Einladung zu einer rassismuskritischen Spanischdidaktik


Liebe Leser:innen,

mittlerweile setze ich mich seit mehr als 10 Jahren mit sprachdidaktischen Themen v.a. in der Fachdidaktik Spanisch auseinander. Im Rahmen meiner Dissertation zum Thema ‘Kultur im Spanischunterricht‘ habe ich mich intensiv mit dem Diskurs um interkulturelle, transkulturelle Ausrichtung der Kulturdidaktik und Bildungsmedien wie Filme, Literatur und Unterrichtsmaterialien für den schulischen Spanischunterricht beschäftigt.

Vor dem Hintergrund eines Wechsels ans Zentrum für Bildungsintegration in den Erziehungswissenschaften an der Uni Hildesheim, habe ich mich dann vermehrt mit der Migrationspädagogik, rassismuskritischen und postkolonialen Ansätzen sowie migrationsbedingter Mehrsprachigkeit beschäftigt. So verstand ich, dass das in den Fremdsprachendidaktiken und den Bildungsmedien vorherrschende interkulturelle Paradigma und die natio-ethno-kulturelle Ausrichtung des gegenwärtigen Spanischunterrichts und seiner Materialien der Vielheit der Schüler:innen nur wenig Rechnung trägt.

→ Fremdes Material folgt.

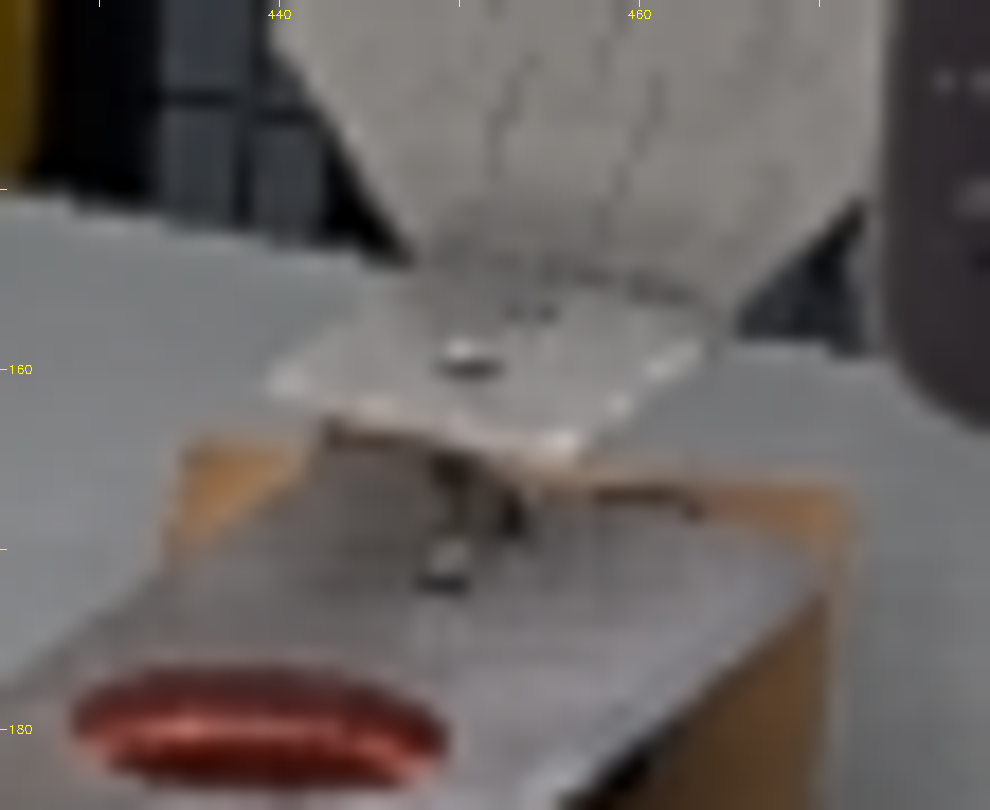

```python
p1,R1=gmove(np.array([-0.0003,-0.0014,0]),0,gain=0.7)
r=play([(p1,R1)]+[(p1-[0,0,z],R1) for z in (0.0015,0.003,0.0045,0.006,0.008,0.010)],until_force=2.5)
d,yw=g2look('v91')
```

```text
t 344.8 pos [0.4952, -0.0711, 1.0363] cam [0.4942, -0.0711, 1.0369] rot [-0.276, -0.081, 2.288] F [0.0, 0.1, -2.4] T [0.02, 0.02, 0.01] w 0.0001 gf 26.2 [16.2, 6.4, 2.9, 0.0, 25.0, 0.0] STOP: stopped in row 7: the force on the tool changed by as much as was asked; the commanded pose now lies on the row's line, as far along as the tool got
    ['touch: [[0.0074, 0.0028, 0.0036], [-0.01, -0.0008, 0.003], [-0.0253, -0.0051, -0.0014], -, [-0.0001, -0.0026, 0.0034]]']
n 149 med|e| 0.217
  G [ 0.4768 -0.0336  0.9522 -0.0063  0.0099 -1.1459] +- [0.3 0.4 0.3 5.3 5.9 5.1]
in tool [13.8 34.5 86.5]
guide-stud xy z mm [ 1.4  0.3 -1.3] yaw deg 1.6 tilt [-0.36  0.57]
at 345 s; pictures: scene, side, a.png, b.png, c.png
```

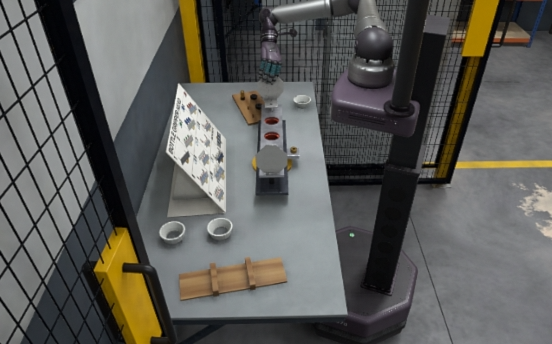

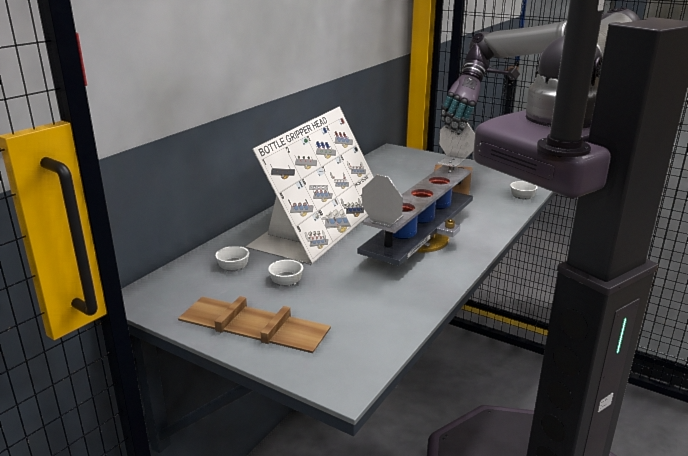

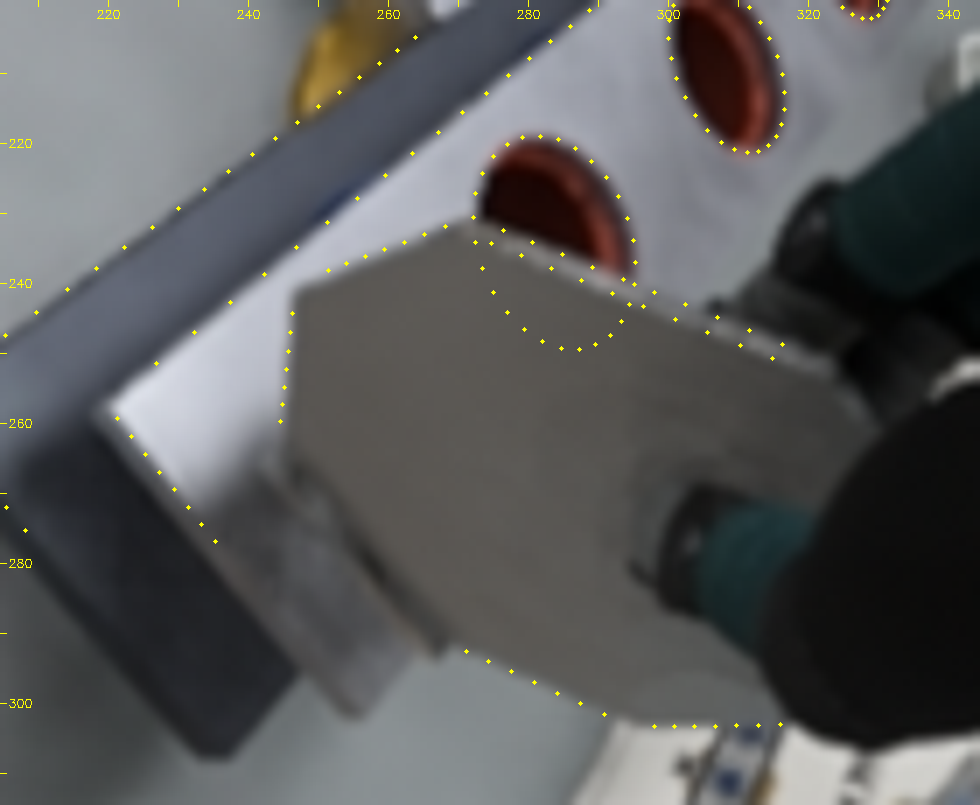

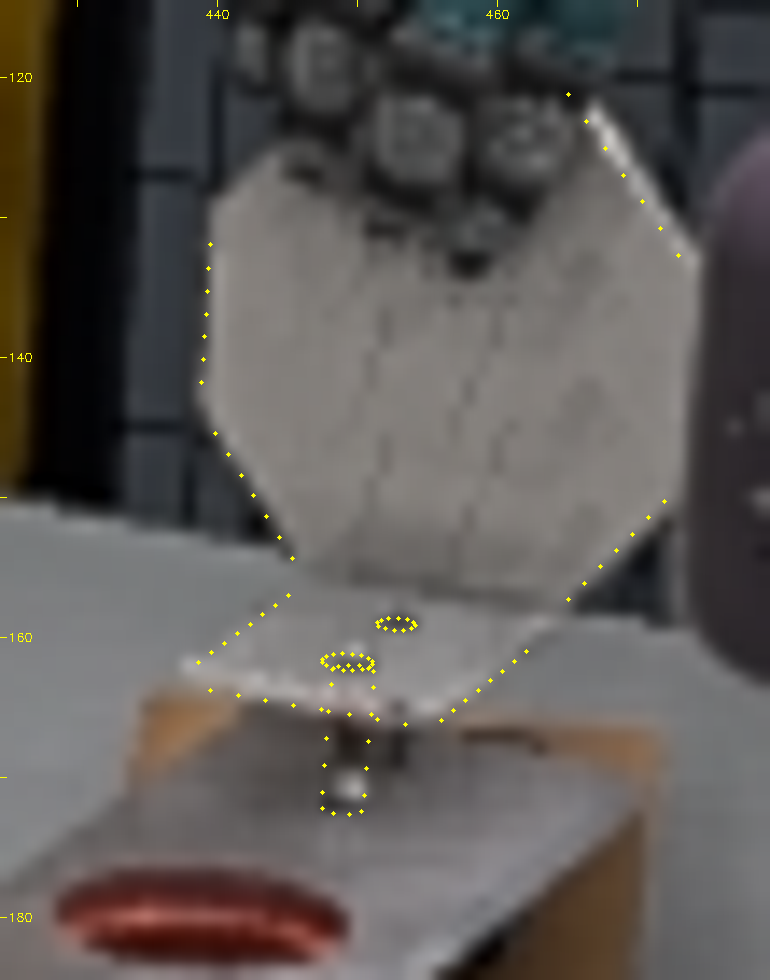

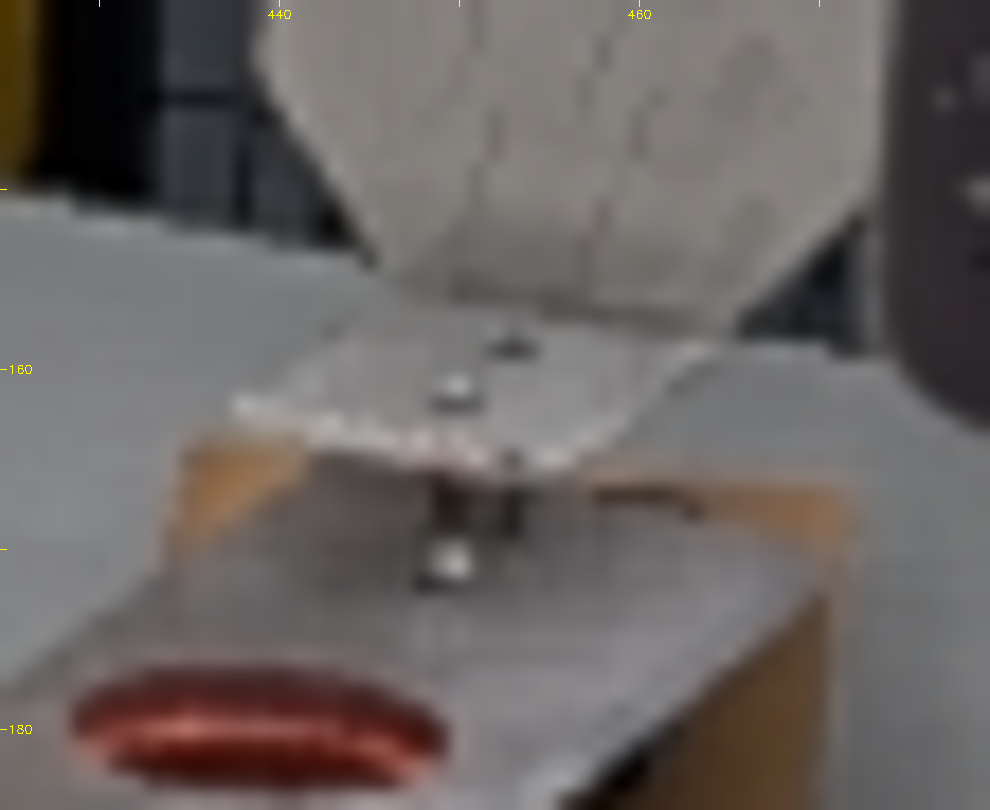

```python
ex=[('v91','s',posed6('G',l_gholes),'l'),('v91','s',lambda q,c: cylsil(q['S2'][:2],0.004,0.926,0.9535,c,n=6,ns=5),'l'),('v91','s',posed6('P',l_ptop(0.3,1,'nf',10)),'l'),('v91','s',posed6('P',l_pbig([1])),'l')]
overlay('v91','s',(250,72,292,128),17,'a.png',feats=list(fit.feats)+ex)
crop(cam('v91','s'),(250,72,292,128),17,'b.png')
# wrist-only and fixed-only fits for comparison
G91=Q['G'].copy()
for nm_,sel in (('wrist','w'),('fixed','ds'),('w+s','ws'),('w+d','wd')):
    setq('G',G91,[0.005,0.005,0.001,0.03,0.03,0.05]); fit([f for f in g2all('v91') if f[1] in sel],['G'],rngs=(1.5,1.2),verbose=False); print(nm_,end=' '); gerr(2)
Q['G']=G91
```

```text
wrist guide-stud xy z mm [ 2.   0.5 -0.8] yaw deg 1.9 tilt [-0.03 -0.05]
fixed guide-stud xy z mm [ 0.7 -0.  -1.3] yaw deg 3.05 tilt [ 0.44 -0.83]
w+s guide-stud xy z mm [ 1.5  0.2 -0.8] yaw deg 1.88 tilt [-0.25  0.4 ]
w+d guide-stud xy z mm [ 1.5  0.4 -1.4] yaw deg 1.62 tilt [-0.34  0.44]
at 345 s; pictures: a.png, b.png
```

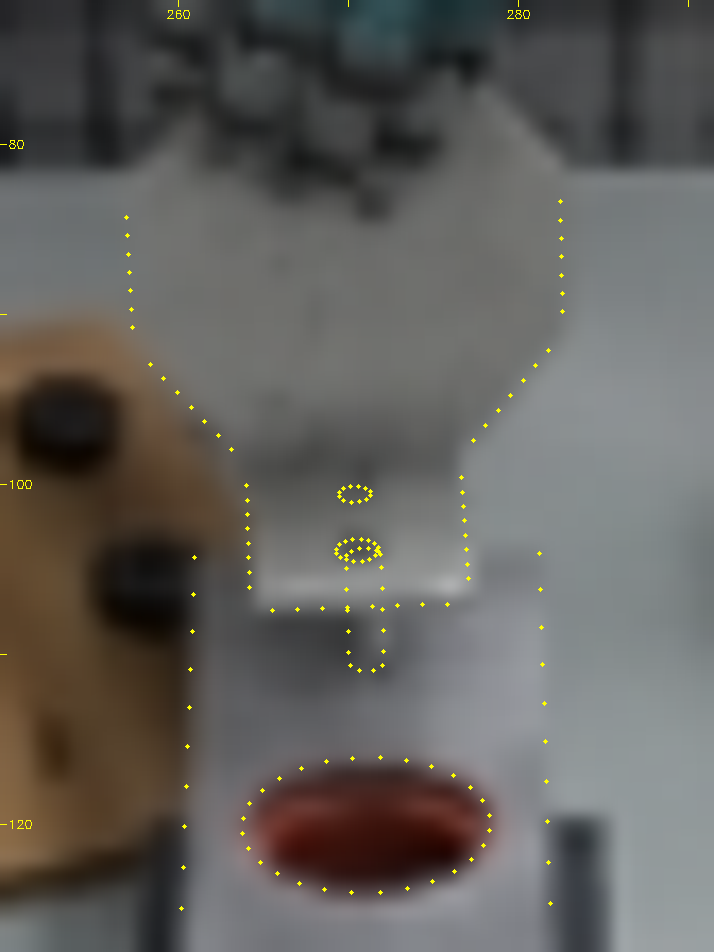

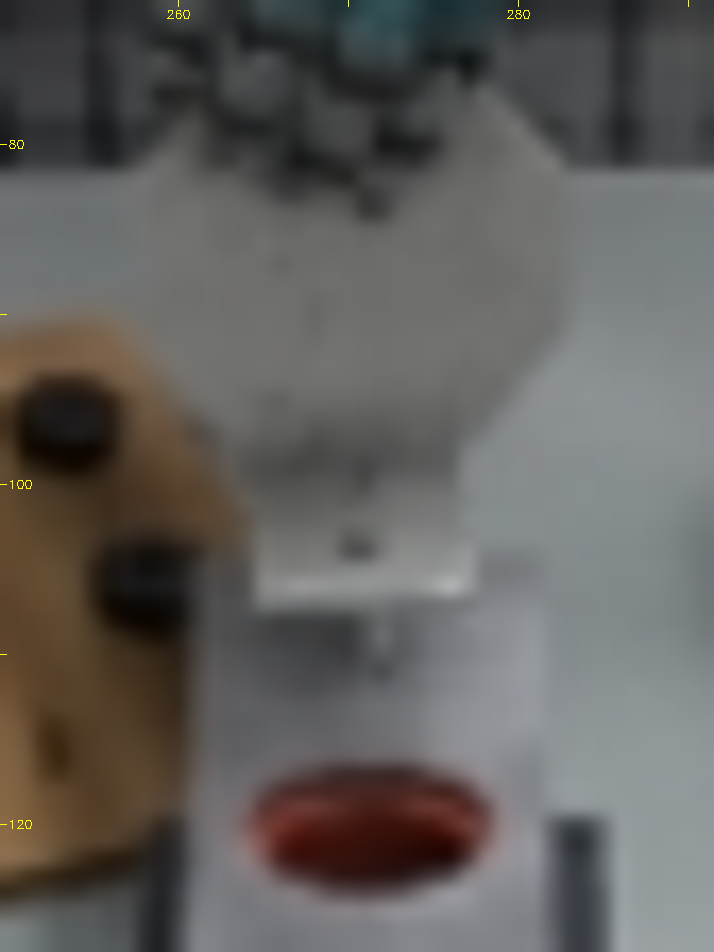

In der Pädagogik gilt das interkulturelle Paradigma seit vielen Jahren als überwunden, da es neben einer ungerechtfertigten Fokussierung auf den Kulturbegriff auch die gesellschaftlichen Machtverhältnisse und die damit verbundenen

Ungleichheitsdimensionen dethematisiert. Erst langsam sickern diese Erkenntnisse in die Didaktik der romanischen Sprachen durch. So wird in der Fachdidaktik oft noch immer an Interkulturalität als Leitparadigma festgehalten. In fachdidaktischen Veröffentlichungen sind kulturalistische Vereinfachungen vorzufinden, es werden vermeintlich eindeutige natio-ethno-kulturelle Zuschreibungen zu Personen und Verhaltensweisen vorgenommen, rassismusrelevante und an kolonialistische Sichtweisen anschließende Begriffe und Themenabhandlungen sowie rassismusrelevante und linguizistische Umgangsweisen sind in Theorie und in Praxis vorzufinden.

Schulischer Fremdsprachenunterricht steht also nicht außerhalb der rassistischen und diskriminierenden gesellschaftlichen Strukturen, die Macht- und Ungleichheitsverhältnisse legitimieren. Rassismusrelevante Handlungen können jederzeit von allen Menschen losgelöst von deren Intentionen ausgehen. Mit diesem Wissen ist es mir ein Anliegen dazu beizutragen, dass die schulischen Bildungsräume inklusiver werden, sich alle Beteiligten stärker mit Diskriminierungen und Rassismus auseinandersetzen und sich den schadhaften Auswirkungen auf alle Menschen gewahr werden. Das ist das Ziel einer rassismuskritischen Perspektive auf schulischen Spanischunterricht und die Spanischdidaktik. Dieser Blog versucht einen Beitrag dazu zu leisten, etablierte Inhalte, Materialien, Sprechweisen und unterrichtliche Umgangsweisen kritisch zu reflektieren, zu befragen und neue Sichtweisen anzubieten.